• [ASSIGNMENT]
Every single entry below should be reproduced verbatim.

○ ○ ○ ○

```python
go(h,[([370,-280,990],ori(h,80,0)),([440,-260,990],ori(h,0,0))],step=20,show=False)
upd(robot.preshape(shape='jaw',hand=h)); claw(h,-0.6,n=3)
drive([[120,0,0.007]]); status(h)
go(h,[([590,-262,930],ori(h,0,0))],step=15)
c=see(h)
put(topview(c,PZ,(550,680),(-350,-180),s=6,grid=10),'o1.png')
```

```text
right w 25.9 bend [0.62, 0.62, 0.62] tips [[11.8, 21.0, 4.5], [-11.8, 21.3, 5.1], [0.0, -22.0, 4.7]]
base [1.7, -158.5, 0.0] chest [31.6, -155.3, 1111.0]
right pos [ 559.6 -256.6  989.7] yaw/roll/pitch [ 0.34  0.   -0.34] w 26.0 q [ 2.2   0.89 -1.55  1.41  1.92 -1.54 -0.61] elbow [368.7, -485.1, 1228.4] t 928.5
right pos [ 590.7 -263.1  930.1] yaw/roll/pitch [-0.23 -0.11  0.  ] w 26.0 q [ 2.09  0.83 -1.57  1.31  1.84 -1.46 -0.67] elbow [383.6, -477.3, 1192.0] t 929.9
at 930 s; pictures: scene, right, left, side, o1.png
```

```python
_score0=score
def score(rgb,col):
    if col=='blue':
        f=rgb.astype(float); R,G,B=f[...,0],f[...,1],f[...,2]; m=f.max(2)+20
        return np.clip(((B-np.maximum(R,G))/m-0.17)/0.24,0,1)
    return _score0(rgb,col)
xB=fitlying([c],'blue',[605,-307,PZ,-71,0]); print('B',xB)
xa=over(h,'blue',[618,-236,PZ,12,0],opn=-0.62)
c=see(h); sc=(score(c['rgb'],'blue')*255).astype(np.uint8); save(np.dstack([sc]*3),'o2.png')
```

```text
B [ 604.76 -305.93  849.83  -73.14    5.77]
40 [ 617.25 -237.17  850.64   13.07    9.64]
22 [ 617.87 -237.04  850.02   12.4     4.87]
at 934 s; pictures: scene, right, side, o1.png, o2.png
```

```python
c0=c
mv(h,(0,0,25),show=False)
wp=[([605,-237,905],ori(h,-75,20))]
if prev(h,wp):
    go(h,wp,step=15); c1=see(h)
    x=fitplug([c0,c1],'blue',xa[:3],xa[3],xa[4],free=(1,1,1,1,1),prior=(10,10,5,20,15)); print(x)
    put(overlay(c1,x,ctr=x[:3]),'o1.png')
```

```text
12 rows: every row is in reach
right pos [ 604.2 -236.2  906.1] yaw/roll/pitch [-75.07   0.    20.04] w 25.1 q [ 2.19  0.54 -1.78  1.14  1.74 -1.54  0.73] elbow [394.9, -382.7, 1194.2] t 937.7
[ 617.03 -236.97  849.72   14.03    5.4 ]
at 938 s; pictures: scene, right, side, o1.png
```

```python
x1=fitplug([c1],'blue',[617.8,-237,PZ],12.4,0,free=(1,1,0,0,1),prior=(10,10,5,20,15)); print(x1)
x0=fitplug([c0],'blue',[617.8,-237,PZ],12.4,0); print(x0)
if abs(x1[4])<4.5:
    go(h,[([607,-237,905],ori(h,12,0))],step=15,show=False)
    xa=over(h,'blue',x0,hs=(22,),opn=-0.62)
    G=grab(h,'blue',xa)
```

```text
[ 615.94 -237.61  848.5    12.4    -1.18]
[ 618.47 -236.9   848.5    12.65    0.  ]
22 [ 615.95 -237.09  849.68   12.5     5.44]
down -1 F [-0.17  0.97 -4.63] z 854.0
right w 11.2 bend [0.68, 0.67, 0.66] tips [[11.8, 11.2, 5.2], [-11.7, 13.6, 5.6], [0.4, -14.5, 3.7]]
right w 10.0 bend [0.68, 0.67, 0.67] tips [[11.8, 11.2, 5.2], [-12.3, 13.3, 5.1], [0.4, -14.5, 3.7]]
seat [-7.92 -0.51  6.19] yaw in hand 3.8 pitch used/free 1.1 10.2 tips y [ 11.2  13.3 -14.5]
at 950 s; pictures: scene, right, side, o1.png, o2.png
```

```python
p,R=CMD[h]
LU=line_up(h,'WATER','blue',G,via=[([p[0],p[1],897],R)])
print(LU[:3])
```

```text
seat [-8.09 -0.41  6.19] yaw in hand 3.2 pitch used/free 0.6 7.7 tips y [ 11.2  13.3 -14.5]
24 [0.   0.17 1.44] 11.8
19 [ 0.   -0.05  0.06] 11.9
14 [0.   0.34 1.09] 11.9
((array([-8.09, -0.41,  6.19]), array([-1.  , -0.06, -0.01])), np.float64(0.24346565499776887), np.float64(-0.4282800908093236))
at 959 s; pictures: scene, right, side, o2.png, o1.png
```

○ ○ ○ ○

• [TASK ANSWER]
```python
go(h,[([370,-280,990],ori(h,80,0)),([440,-260,990],ori(h,0,0))],step=20,show=False)
upd(robot.preshape(shape='jaw',hand=h)); claw(h,-0.6,n=3)
drive([[120,0,0.007]]); status(h)
go(h,[([590,-262,930],ori(h,0,0))],step=15)
c=see(h)
put(topview(c,PZ,(550,680),(-350,-180),s=6,grid=10),'o1.png')
```

```text
right w 25.9 bend [0.62, 0.62, 0.62] tips [[11.8, 21.0, 4.5], [-11.8, 21.3, 5.1], [0.0, -22.0, 4.7]]
base [1.7, -158.5, 0.0] chest [31.6, -155.3, 1111.0]
right pos [ 559.6 -256.6  989.7] yaw/roll/pitch [ 0.34  0.   -0.34] w 26.0 q [ 2.2   0.89 -1.55  1.41  1.92 -1.54 -0.61] elbow [368.7, -485.1, 1228.4] t 928.5
right pos [ 590.7 -263.1  930.1] yaw/roll/pitch [-0.23 -0.11  0.  ] w 26.0 q [ 2.09  0.83 -1.57  1.31  1.84 -1.46 -0.67] elbow [383.6, -477.3, 1192.0] t 929.9
at 930 s; pictures: scene, right, left, side, o1.png
```

```python
_score0=score
def score(rgb,col):
    if col=='blue':
        f=rgb.astype(float); R,G,B=f[...,0],f[...,1],f[...,2]; m=f.max(2)+20
        return np.clip(((B-np.maximum(R,G))/m-0.17)/0.24,0,1)
    return _score0(rgb,col)
xB=fitlying([c],'blue',[605,-307,PZ,-71,0]); print('B',xB)
xa=over(h,'blue',[618,-236,PZ,12,0],opn=-0.62)
c=see(h); sc=(score(c['rgb'],'blue')*255).astype(np.uint8); save(np.dstack([sc]*3),'o2.png')
```

```text
B [ 604.76 -305.93  849.83  -73.14    5.77]
40 [ 617.25 -237.17  850.64   13.07    9.64]
22 [ 617.87 -237.04  850.02   12.4     4.87]
at 934 s; pictures: scene, right, side, o1.png, o2.png
```

```python
c0=c
mv(h,(0,0,25),show=False)
wp=[([605,-237,905],ori(h,-75,20))]
if prev(h,wp):
    go(h,wp,step=15); c1=see(h)
    x=fitplug([c0,c1],'blue',xa[:3],xa[3],xa[4],free=(1,1,1,1,1),prior=(10,10,5,20,15)); print(x)
    put(overlay(c1,x,ctr=x[:3]),'o1.png')
```

```text
12 rows: every row is in reach
right pos [ 604.2 -236.2  906.1] yaw/roll/pitch [-75.07   0.    20.04] w 25.1 q [ 2.19  0.54 -1.78  1.14  1.74 -1.54  0.73] elbow [394.9, -382.7, 1194.2] t 937.7
[ 617.03 -236.97  849.72   14.03    5.4 ]
at 938 s; pictures: scene, right, side, o1.png
```

```python
x1=fitplug([c1],'blue',[617.8,-237,PZ],12.4,0,free=(1,1,0,0,1),prior=(10,10,5,20,15)); print(x1)
x0=fitplug([c0],'blue',[617.8,-237,PZ],12.4,0); print(x0)
if abs(x1[4])<4.5:
    go(h,[([607,-237,905],ori(h,12,0))],step=15,show=False)
    xa=over(h,'blue',x0,hs=(22,),opn=-0.62)
    G=grab(h,'blue',xa)
```

```text
[ 615.94 -237.61  848.5    12.4    -1.18]
[ 618.47 -236.9   848.5    12.65    0.  ]
22 [ 615.95 -237.09  849.68   12.5     5.44]
down -1 F [-0.17  0.97 -4.63] z 854.0
right w 11.2 bend [0.68, 0.67, 0.66] tips [[11.8, 11.2, 5.2], [-11.7, 13.6, 5.6], [0.4, -14.5, 3.7]]
right w 10.0 bend [0.68, 0.67, 0.67] tips [[11.8, 11.2, 5.2], [-12.3, 13.3, 5.1], [0.4, -14.5, 3.7]]
seat [-7.92 -0.51  6.19] yaw in hand 3.8 pitch used/free 1.1 10.2 tips y [ 11.2  13.3 -14.5]
at 950 s; pictures: scene, right, side, o1.png, o2.png
```

```python
p,R=CMD[h]
LU=line_up(h,'WATER','blue',G,via=[([p[0],p[1],897],R)])
print(LU[:3])
```

```text
seat [-8.09 -0.41  6.19] yaw in hand 3.2 pitch used/free 0.6 7.7 tips y [ 11.2  13.3 -14.5]
24 [0.   0.17 1.44] 11.8
19 [ 0.   -0.05  0.06] 11.9
14 [0.   0.34 1.09] 11.9
((array([-8.09, -0.41,  6.19]), array([-1.  , -0.06, -0.01])), np.float64(0.24346565499776887), np.float64(-0.4282800908093236))
at 959 s; pictures: scene, right, side, o2.png, o1.png
```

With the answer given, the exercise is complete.